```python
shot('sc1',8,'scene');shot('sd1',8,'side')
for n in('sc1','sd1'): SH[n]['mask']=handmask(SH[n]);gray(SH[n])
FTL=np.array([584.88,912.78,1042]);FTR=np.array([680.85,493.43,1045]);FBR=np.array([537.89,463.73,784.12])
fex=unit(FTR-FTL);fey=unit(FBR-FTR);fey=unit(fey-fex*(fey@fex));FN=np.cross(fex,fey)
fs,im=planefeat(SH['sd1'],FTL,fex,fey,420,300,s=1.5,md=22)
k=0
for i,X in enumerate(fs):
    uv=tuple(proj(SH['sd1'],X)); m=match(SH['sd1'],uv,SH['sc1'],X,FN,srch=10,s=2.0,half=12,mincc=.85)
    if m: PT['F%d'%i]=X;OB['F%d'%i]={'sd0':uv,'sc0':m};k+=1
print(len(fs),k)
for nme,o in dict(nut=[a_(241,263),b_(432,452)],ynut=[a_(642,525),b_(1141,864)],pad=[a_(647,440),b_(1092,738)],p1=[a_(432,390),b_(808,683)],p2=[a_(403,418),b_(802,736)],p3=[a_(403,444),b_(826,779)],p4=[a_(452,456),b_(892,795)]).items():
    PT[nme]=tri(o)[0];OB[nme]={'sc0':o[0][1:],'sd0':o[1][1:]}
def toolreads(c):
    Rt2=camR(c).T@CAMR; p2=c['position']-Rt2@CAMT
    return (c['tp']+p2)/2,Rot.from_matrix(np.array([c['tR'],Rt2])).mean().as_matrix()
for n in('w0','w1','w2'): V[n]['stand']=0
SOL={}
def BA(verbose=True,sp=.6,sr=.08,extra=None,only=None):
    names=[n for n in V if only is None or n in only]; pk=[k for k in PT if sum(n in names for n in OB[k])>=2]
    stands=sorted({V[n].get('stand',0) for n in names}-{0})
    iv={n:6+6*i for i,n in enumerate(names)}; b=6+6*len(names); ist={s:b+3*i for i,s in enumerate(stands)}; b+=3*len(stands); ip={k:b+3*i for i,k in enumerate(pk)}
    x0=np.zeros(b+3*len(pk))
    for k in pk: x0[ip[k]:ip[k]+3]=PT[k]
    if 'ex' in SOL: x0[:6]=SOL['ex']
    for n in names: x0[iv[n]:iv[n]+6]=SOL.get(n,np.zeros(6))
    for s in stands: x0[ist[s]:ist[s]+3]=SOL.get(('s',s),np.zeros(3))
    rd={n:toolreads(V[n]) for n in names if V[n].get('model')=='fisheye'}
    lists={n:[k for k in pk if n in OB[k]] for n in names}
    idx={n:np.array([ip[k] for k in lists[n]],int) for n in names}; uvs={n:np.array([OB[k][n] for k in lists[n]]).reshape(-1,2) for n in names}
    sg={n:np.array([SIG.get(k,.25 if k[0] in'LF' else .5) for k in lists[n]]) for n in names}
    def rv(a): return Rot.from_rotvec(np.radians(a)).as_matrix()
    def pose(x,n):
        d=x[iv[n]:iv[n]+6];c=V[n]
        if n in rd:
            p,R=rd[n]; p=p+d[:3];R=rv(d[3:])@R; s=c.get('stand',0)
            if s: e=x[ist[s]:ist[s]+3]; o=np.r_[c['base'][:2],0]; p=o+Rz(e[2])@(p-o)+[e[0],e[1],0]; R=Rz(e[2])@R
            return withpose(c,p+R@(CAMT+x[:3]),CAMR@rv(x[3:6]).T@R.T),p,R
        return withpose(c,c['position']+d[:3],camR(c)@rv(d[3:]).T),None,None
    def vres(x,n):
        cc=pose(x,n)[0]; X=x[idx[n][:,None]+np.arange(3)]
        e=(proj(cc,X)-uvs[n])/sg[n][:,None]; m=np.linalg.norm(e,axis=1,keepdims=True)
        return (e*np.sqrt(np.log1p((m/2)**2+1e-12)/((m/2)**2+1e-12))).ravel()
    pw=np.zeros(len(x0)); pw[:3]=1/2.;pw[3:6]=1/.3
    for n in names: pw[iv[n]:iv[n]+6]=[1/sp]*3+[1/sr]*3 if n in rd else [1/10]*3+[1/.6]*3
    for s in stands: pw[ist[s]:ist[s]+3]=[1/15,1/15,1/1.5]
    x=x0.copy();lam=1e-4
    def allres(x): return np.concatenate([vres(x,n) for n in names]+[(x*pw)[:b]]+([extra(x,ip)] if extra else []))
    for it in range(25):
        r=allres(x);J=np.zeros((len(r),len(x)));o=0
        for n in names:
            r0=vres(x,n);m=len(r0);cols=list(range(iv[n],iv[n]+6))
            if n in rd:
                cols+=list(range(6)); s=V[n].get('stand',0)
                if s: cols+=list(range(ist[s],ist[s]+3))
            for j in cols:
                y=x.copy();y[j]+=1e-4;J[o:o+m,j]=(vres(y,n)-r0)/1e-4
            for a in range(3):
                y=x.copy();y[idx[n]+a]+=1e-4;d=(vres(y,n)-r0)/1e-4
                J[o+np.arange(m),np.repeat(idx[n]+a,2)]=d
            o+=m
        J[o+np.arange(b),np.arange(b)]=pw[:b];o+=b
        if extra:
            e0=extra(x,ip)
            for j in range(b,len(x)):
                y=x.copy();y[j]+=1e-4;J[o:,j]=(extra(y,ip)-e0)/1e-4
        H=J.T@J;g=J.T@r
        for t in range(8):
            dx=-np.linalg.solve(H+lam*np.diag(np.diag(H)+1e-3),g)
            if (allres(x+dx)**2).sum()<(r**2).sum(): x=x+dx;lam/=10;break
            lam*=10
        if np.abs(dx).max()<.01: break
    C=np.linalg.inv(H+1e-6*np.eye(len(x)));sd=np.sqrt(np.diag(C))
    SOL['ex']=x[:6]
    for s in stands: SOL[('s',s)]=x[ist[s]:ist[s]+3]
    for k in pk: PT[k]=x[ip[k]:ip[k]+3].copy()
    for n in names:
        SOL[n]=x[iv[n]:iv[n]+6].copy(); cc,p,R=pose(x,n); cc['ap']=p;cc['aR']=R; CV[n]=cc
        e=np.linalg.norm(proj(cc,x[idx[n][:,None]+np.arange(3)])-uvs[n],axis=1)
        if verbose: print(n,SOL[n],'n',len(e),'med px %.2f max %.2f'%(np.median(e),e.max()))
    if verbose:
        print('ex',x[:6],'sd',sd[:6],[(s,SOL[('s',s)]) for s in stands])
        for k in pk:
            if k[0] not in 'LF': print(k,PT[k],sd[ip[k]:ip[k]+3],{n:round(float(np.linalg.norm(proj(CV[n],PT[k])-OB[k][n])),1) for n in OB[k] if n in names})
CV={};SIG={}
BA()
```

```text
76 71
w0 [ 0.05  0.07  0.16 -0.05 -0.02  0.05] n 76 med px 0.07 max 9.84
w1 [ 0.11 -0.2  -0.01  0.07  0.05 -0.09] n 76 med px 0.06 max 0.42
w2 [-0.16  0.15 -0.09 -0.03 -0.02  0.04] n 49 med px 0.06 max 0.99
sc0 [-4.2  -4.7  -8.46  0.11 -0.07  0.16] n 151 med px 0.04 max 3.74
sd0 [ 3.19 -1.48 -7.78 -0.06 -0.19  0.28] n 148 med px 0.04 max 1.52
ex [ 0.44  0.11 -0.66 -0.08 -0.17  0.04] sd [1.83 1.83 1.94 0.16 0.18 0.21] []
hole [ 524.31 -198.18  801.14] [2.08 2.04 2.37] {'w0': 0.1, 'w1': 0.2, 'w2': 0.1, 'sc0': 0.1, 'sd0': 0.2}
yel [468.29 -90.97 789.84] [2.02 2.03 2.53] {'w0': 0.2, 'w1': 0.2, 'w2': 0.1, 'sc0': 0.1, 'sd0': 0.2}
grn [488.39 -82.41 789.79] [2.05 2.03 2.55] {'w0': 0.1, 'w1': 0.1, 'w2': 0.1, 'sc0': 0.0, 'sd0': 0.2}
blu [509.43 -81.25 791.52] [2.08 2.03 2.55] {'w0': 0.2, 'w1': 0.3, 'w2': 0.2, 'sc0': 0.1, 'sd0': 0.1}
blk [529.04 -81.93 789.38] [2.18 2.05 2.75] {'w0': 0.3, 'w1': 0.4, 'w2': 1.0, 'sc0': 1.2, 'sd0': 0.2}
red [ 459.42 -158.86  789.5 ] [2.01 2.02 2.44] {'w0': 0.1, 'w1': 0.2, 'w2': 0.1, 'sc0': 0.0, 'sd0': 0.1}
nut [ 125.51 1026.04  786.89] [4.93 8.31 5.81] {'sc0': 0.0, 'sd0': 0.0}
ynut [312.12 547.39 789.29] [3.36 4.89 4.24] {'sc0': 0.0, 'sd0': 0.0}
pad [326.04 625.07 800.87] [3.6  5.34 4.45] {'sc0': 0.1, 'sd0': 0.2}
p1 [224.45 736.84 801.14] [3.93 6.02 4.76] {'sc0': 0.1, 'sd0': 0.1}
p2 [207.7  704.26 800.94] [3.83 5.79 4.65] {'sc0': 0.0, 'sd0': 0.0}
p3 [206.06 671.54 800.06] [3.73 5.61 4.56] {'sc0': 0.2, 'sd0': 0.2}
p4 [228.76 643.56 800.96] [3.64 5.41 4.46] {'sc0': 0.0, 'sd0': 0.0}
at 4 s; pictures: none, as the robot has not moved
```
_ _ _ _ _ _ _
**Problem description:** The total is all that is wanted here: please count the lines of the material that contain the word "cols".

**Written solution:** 4